Weniger in ein Büro, eher in ein mit viel Kunstlicht beleuchtetes Wirtshaus in Hochfeld fühlte man sich versetzt, wenn man sich auf die von Günter Ackermann gestaltete Internetseite „kommunisten-online“ einließ. Manche Leute meinten, „kommunisten-am-rande-des-nervenzusammenbruchs“ hätte besser gepaßt.
Ich hatte das Vergnügen, Günter Ackermann persönlich zu kennen, seit 1970. Er war damals in der KPD/ML das enfant terrible, unbeherrscht, streitsüchtig.
1940 in Erfurt geboren, in der DDR Angehöriger der Volkspolizei, wechselte er unter Mitnahme seines thüringischen Akzents in die BRD. Seit Mitte der 60er Jahre wirkte er im maoistischen Zirkelwesen am Rande der kommunistischen Bewegung. In der Dauer-Farce des Sektierertums war er eine feste Größe.

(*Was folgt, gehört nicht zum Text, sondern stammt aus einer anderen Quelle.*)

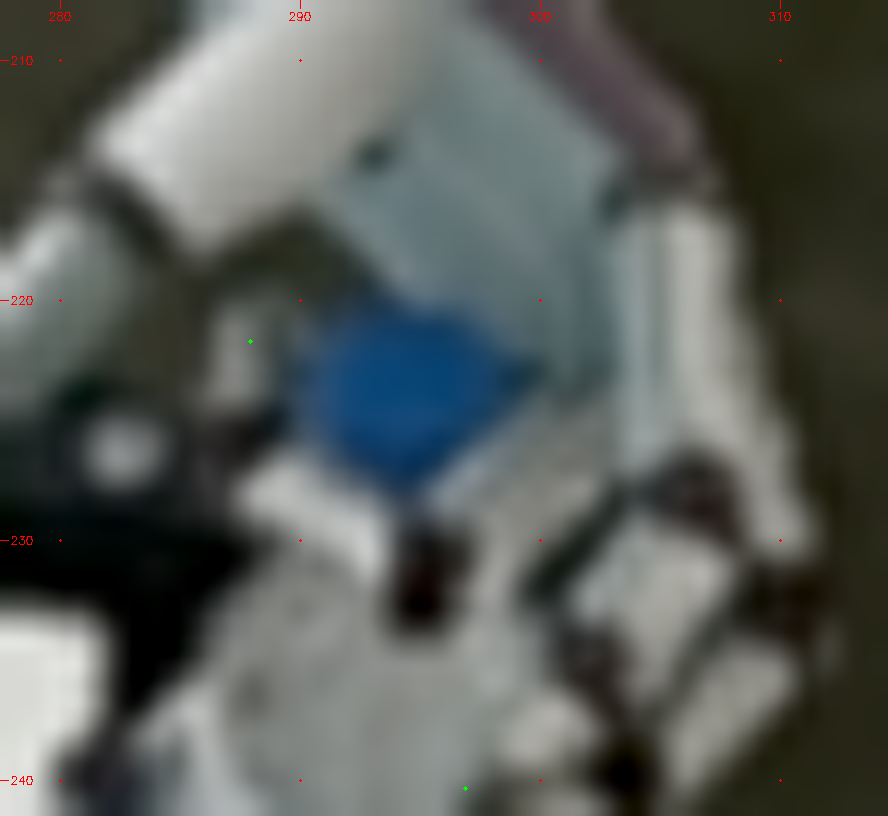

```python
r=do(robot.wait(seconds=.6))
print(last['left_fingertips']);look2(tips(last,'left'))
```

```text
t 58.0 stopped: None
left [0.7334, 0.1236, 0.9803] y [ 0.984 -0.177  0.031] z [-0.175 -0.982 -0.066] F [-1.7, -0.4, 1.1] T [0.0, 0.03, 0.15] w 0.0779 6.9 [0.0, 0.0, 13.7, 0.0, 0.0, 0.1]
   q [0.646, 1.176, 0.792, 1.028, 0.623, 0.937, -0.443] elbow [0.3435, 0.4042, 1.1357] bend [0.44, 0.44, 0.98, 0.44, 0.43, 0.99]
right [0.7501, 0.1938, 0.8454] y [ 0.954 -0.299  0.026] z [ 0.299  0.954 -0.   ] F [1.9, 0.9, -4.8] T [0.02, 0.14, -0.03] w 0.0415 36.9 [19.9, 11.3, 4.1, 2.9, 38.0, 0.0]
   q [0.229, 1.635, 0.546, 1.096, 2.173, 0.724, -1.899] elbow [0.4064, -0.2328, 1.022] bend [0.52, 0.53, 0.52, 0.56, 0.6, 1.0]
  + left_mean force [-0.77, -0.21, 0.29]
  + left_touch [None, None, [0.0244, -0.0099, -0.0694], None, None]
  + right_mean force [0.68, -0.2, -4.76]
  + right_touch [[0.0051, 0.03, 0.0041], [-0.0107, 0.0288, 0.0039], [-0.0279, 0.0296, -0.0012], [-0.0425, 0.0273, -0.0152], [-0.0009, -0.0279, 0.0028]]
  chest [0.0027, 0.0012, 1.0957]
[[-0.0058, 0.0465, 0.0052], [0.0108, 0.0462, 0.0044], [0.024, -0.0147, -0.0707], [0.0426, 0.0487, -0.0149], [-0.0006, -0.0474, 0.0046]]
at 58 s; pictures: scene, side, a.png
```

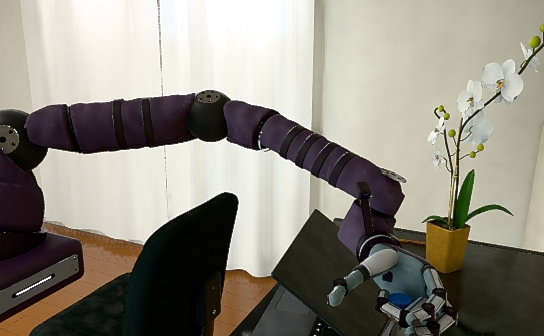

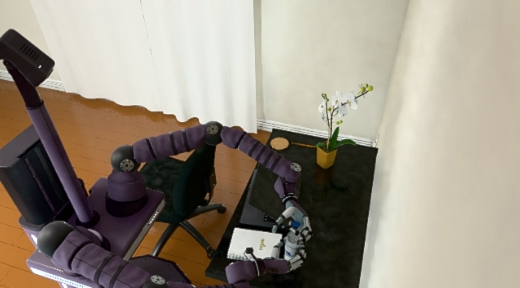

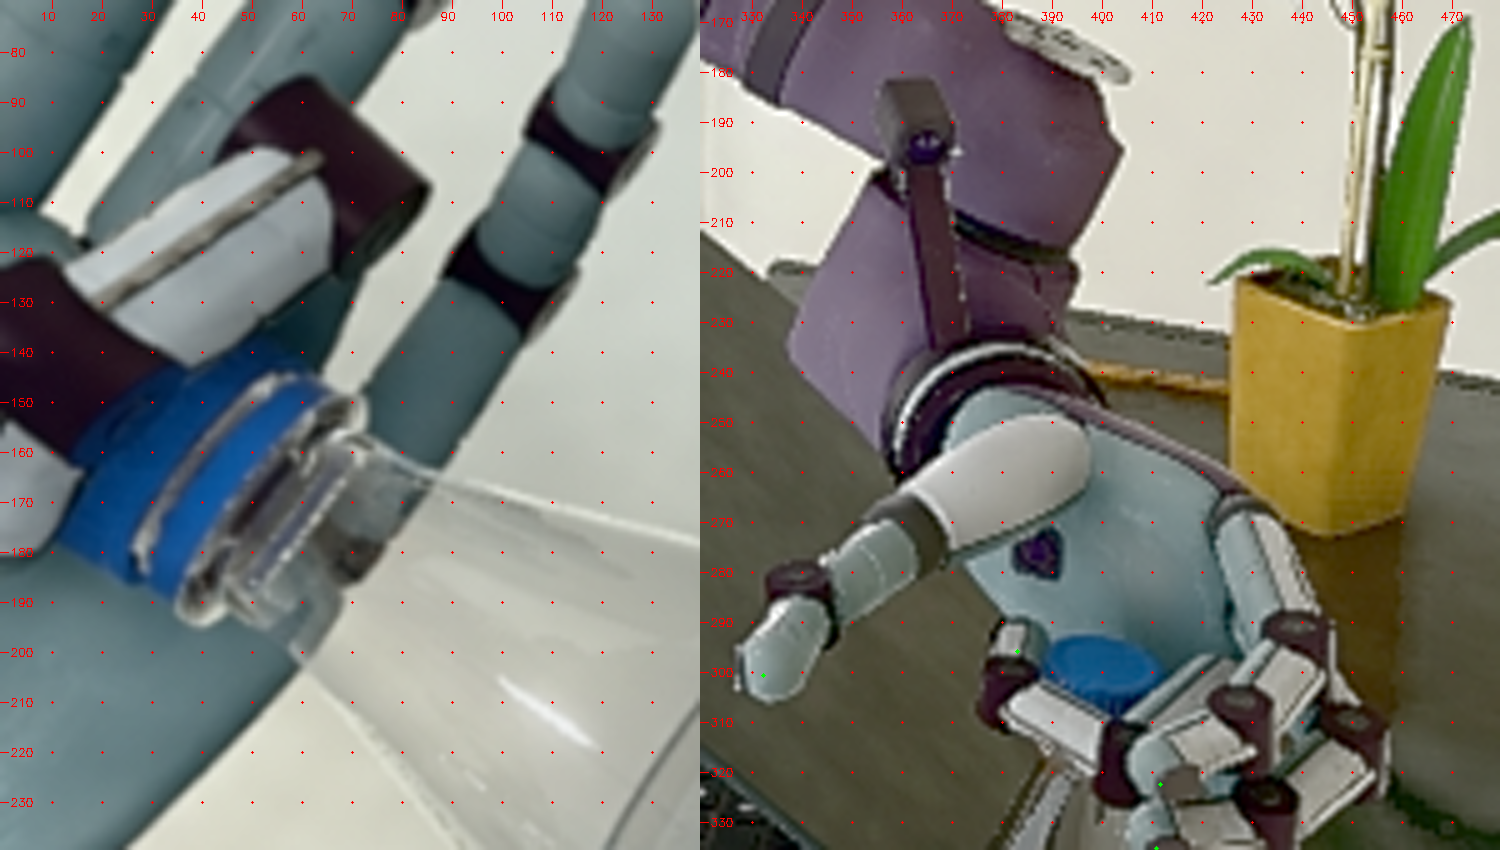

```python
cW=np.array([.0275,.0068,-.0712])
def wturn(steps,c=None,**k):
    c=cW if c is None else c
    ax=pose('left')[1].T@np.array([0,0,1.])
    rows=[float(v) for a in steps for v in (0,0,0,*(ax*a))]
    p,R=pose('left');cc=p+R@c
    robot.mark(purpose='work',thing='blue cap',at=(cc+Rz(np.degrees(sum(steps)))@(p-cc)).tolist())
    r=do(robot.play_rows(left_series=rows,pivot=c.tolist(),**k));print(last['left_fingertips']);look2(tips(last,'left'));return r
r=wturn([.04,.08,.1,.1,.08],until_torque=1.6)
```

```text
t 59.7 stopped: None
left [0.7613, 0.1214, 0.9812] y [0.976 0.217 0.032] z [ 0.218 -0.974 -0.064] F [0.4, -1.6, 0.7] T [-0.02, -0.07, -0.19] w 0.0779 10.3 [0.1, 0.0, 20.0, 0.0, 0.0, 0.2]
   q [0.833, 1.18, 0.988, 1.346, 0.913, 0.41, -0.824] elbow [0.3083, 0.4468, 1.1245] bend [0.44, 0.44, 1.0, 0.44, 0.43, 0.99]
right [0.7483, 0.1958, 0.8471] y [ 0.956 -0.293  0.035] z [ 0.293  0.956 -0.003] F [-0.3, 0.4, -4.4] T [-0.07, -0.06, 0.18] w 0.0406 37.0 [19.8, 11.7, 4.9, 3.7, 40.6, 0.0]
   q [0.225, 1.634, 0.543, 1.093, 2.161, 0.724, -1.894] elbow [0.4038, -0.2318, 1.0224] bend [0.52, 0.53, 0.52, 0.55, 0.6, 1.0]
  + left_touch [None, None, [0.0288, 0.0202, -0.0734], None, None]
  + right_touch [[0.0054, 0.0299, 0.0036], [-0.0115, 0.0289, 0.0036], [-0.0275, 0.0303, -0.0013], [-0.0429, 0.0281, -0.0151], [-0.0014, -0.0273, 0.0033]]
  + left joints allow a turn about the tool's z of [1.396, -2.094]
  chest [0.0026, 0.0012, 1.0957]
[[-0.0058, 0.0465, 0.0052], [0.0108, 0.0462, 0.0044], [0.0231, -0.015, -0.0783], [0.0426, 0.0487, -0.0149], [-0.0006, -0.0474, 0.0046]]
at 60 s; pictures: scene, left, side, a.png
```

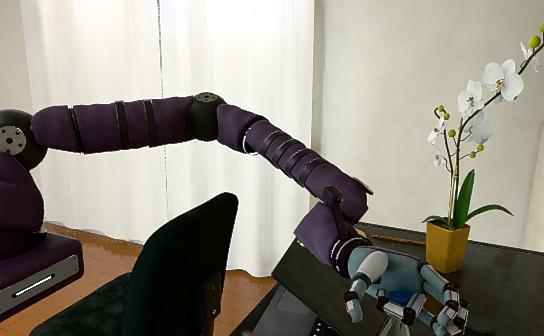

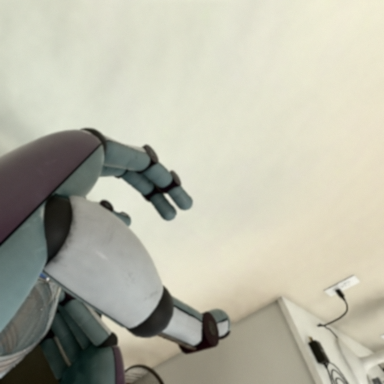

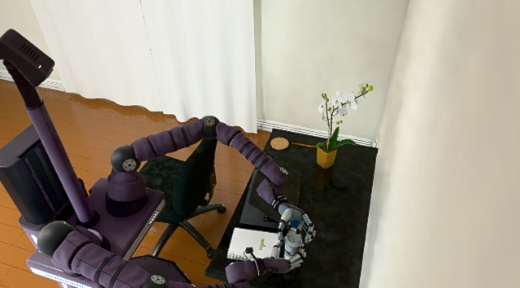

Bei der Gründung der KPD/ML 1968 war er dabei und gehörte dem Zentralkomitee an (sagt man). Bei den diversen Spaltungen wechselte er gelegentlich die Seiten. Dann ließ er sich in Duisburg nieder.
Im Rotbuch-Verlag erschien ein Buch über den Mannesmann-Streik von 1973. Autor: Gerd Höhne. Das war, wie ich später erfuhr, Ackermanns Pseudonym. In dem Spielfilm „Huckinger März“ (über nämlichen Streik) spielte er eine Nebenrolle. Er tauchte dann auch gelegentlich im Eschhaus auf. Auf der Wanheimer Straße hatte er ein Schreib-Büro, wo Studenten ihre Diplomarbeiten ins Reine tippen lassen konnten.
Als die PDS in Duisburg ihren Kreisverband gründete, war er dessen Geschäftsführer (nicht, wie die Rote Fahne behauptet, Vorsitzender). Die üblichen, unvermeidlichen Streitereien führten zu seinem Rücktritt. Er zog sich auf sein Refugium „kommunisten-online“ zurück.
Ich habe Ackermann als einen durchaus freundlichen, umgänglichen Menschen in Erinnerung, erlebte ihn bei zahlreichen Veranstaltungen. Er konnte zuhören, argumentierte vernünftig und kenntnisreich. Aber wehe, wenn er in die Tasten griff! Dann wurde er mitunter vulgär bis zur Unflätigkeit.
Beim Ostermarsch sprach er mich mal an: „Du sympathisierst ja mit den Antideutschen.“ Das mußte und konnte ich richtigstellen. Seine Antwort überraschte mich: „Dann bin ich ja falsch informiert. Dann muß ich ja meine Meinung ändern.“
Ich habe daraufhin nicht mehr gegen ihn polemisiert, stattdessen es aber dem Kollegen Jakop Heinn überlassen, die Ackermann-Schoten zu protokollieren. Denn nicht allen gegenüber hat Ackermann sich so ehrenmännisch verhalten. Seine Lieblingsfeinde waren Siegfried Jäger (DISS, siehe DER METZGER 81) und Ulrich Sander (VVN, siehe DER METZGER 83 und 114). Dem, was dort darüber zu lesen war, ist nichts hinzuzufügen, und es ist nichts zurückzunehmen.
Am 26. April 2017 ist Günter Ackermann 76jähig in Mülheim gestorben.
Der Mann war unmöglich, aber auch irgendwie originell. Als Werber für die kommunistische Bewegung war er wenig von Nutzen. Aber ihre unfreiwillige Parodie ist ihm gelungen.
Irgendwie wird er uns fehlen.
Wenn Sie das sagen, dann wird es wohl so sein.